Offstage, Jue, 61, has a soulful, searching presence; if anything, age seems to have made him lighter. A Bay Area native who cut his teeth on musical theater roles, he got his first New York acting credit in a 1984 Off Broadway revival of “Pacific Overtures” while studying English literature at Yale. In that production, he found himself “surrounded by Asian actors who were all making it in one way or another,” and felt inspired to follow acting dreams he had barely dared to entertain. His parents, he said, would only approve of his doing “extracurricular fun stuff” if he kept his grades up. But even musical theater was never mere fun for Jue. “I always took it very seriously,” he said.

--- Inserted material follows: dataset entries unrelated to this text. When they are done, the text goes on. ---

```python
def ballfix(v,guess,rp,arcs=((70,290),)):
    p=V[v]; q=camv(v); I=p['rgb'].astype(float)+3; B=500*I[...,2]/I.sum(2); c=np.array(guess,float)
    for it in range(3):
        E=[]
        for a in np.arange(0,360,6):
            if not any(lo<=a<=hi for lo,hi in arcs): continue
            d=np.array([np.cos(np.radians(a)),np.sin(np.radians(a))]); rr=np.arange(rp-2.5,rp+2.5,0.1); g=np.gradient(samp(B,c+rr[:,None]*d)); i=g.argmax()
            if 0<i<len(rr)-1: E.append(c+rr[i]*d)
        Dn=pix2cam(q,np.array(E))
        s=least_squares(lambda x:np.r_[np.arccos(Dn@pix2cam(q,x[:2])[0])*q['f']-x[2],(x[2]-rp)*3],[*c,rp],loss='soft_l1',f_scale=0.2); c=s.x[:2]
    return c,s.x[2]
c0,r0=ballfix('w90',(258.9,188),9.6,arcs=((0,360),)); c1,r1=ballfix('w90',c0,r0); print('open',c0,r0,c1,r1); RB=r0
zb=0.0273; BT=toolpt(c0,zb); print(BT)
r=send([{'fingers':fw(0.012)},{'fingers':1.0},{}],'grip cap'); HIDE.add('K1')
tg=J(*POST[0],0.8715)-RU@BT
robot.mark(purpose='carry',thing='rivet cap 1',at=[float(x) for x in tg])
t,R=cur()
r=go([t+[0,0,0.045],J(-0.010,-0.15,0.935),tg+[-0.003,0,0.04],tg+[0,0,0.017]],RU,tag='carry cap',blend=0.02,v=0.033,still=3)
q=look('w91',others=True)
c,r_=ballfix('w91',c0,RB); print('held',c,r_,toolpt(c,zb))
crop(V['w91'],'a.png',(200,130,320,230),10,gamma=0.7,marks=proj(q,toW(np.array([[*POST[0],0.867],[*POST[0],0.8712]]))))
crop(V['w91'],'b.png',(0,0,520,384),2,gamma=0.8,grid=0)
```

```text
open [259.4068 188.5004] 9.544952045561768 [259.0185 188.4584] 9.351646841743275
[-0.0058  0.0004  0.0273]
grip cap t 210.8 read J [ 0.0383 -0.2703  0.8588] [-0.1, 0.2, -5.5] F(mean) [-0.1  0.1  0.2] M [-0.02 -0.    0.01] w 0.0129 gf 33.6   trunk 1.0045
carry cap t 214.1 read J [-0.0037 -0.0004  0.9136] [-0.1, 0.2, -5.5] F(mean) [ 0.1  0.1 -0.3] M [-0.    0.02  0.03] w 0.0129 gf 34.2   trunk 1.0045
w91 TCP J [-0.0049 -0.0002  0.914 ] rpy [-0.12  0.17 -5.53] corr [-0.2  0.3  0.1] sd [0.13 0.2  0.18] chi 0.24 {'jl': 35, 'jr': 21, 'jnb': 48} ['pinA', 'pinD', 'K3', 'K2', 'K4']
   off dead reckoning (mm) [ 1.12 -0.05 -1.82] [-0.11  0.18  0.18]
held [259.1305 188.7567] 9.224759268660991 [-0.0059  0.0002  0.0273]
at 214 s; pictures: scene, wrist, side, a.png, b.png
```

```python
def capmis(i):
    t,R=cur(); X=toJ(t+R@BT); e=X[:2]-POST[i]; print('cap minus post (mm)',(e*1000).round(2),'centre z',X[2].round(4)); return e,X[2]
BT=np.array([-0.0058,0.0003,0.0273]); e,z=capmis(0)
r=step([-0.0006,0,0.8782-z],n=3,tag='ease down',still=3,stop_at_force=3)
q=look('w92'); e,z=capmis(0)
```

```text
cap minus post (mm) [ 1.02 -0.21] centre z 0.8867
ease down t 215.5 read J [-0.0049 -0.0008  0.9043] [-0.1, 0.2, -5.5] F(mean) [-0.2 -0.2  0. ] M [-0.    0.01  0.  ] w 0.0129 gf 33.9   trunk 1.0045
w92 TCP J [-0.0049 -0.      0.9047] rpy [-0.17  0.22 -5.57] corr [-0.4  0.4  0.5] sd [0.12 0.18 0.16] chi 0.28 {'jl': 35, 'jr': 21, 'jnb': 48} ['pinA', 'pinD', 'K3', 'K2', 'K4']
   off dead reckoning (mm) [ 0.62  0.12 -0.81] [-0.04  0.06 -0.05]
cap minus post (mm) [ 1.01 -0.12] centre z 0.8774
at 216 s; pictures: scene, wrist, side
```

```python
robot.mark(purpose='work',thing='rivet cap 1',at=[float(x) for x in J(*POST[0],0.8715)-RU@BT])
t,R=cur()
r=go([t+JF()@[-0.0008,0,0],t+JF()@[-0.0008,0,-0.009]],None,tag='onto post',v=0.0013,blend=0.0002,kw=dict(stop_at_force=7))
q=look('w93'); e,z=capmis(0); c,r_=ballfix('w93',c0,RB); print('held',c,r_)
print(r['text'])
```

Another breakthrough came in 1989, when he was cast as an understudy in Hwang’s “M. Butterfly” on Broadway. Jue also started appearing in classical roles at the Public, landing a part in a Steven Berkoff-directed “Richard II” in 1994 via that old standby: letting go of desire for the job. In the midst of a competitive audition process that he compared to a “mosh pit,” he reasoned, “I’m never going to get it — so I’ll just jump in.”
Jue has since approached the business of acting with eminent practicality, serving as a national councilor for Actors’ Equity Association for 18 years and taking TV work as it comes, including recurring roles on the TV series “Madam Secretary” and “The Good Wife.” But he views his stage work “as a spiritual exercise, this relationship to a script and the relationship to an audience.”
The playwright Lauren Yee, who grew up hearing her aunt rave about Jue’s performances at TheatreWorks in California — as the Emcee in “Cabaret” and Mozart in “Amadeus” — later worked with him on two of her plays: “Cambodian Rock Band,” in which he played a seductive yet menacing torturer, and “King of the Yees,” in which he played a version of her father.
“He is such a creature of the theater,” Yee said. “There’s something immediately alive and theatrical about him.” She added that while Jue is “inherently kind and supportive, there’s also this competitive spark to him. He’s always pushing himself to be better, to learn, to figure out the characters and what makes them tick.”
For his part, Jue said he feels a debt to dramatists because, as he put it, “Writers have imagined for me, and encouraged me not to apologize or ask permission.”
That confidence boost comes in handy with a role like HYH. Jue said that Hwang has described his father as “a man who stood tall; whenever he walked into a room, he was the star of that room. I love playing him because it’s hard for me to imagine myself being that.”